Nvidia has announced at the GPU Technology conference 2014 that it plans to integrate a high-speed interconnect, called Nvidia  NVLink, into its future GPUs, enabling GPUs and CPUs to share data five to 12 times faster than they can today.

This will eliminate a longstanding bottleneck between CPUs and GPUs and represents a new step on the road to next-generation exascale computing through heterogeneous architectures.

Nvidia will add NVLink technology into its Pascal GPU architecture – expected to be introduced in 2016 as the successor to this year’s Maxwell compute architecture. The new interconnect was co-developed with IBM, which will incorporate it in future versions of IBM’s Power CPUs.

With NVLink technology tightly coupling IBM Power CPUs with GPUs, the Power data centre system will be able to use GPU acceleration for a diverse set of applications, such as high performance computing, data analytics, and machine learning.

Today’s GPUs are connected to x86-based CPUs through the PCI Express (PCIe) interface, which limits the GPU’s ability to access the CPU memory system and can be five-times slower than typical CPU memory systems.
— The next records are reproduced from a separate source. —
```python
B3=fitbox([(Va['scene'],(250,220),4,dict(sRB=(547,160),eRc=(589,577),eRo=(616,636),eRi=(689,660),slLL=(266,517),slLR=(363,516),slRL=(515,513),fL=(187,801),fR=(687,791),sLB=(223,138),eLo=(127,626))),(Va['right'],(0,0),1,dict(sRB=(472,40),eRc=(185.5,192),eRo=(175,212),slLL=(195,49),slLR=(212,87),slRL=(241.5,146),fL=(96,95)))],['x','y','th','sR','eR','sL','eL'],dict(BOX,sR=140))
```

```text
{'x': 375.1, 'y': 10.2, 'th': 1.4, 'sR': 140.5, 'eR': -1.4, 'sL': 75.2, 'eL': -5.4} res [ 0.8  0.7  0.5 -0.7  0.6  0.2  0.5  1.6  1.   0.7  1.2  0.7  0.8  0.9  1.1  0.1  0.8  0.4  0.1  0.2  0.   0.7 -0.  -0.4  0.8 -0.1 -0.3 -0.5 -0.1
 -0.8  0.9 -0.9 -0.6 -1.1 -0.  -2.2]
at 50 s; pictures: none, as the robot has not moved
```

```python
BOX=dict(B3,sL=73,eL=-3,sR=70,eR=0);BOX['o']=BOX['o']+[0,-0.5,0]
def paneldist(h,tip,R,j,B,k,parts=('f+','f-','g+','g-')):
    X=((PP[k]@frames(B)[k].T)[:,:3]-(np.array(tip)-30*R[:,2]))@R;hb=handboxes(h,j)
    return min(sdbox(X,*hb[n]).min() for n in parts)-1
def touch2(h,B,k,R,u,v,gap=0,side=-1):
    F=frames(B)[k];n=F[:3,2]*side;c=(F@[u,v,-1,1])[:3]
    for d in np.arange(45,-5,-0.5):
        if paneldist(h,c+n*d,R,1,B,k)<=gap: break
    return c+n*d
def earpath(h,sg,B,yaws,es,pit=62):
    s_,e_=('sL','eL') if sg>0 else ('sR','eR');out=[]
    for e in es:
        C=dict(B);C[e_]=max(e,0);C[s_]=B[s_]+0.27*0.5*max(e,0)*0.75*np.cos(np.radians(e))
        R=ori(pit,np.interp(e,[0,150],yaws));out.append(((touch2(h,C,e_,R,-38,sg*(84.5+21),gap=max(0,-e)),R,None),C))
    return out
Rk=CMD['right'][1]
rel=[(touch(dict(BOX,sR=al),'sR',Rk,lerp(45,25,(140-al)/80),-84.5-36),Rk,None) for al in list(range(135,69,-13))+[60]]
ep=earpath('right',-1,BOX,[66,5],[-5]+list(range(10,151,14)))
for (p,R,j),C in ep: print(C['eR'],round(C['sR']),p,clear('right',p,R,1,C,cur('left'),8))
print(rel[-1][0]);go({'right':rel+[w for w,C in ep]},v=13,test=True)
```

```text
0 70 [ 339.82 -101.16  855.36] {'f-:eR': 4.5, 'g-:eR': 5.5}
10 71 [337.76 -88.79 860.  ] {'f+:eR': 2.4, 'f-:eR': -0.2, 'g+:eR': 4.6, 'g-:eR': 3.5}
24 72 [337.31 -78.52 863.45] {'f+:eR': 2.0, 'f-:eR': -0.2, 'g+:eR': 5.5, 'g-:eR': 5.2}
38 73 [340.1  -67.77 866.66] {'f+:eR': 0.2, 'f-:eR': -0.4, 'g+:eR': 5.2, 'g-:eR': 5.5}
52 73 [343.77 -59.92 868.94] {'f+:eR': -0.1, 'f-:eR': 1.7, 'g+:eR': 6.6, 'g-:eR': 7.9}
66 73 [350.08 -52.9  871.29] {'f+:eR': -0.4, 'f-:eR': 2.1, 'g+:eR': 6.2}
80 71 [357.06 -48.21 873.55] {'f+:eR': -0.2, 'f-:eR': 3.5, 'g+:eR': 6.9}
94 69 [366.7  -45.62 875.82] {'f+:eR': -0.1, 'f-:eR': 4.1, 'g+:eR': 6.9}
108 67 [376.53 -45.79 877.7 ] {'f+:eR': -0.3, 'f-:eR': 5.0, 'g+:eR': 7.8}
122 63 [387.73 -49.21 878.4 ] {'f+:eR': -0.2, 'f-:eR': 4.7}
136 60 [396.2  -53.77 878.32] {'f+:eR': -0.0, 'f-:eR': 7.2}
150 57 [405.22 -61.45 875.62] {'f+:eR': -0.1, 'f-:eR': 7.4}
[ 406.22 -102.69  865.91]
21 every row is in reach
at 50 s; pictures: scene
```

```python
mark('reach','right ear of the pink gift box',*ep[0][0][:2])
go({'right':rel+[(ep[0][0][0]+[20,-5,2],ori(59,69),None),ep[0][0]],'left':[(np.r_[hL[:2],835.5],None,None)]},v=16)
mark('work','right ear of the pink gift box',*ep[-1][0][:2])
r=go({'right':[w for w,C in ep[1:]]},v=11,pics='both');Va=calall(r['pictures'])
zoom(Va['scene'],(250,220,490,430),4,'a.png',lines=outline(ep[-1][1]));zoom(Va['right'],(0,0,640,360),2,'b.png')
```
PCIe is an even greater bottleneck between the GPU and IBM Power CPUs, which have more bandwidth than x86 CPUs. As the NVLink interface will match the bandwidth of typical CPU memory systems, it will enable GPUs to access CPU memory at its full bandwidth.

Accelerated computing applications typically move data from the network or disk storage to CPU memory and then copy the data to GPU memory before it can be crunched by the GPU. With NVLink, the data moves between the CPU memory and GPU memory at much faster speeds, making GPU-accelerated applications run much faster.

‘NVLink enables fast data exchange between CPU and GPU, thereby improving data throughput through the computing system and overcoming a key bottleneck for accelerated computing today,’ said Bradley McCredie, vice president and IBM Fellow at IBM. ‘NVLink makes it easier for developers to modify high-performance and data analytics applications to take advantage of accelerated CPU-GPU systems. We think this technology represents another significant contribution to our OpenPower ecosystem.’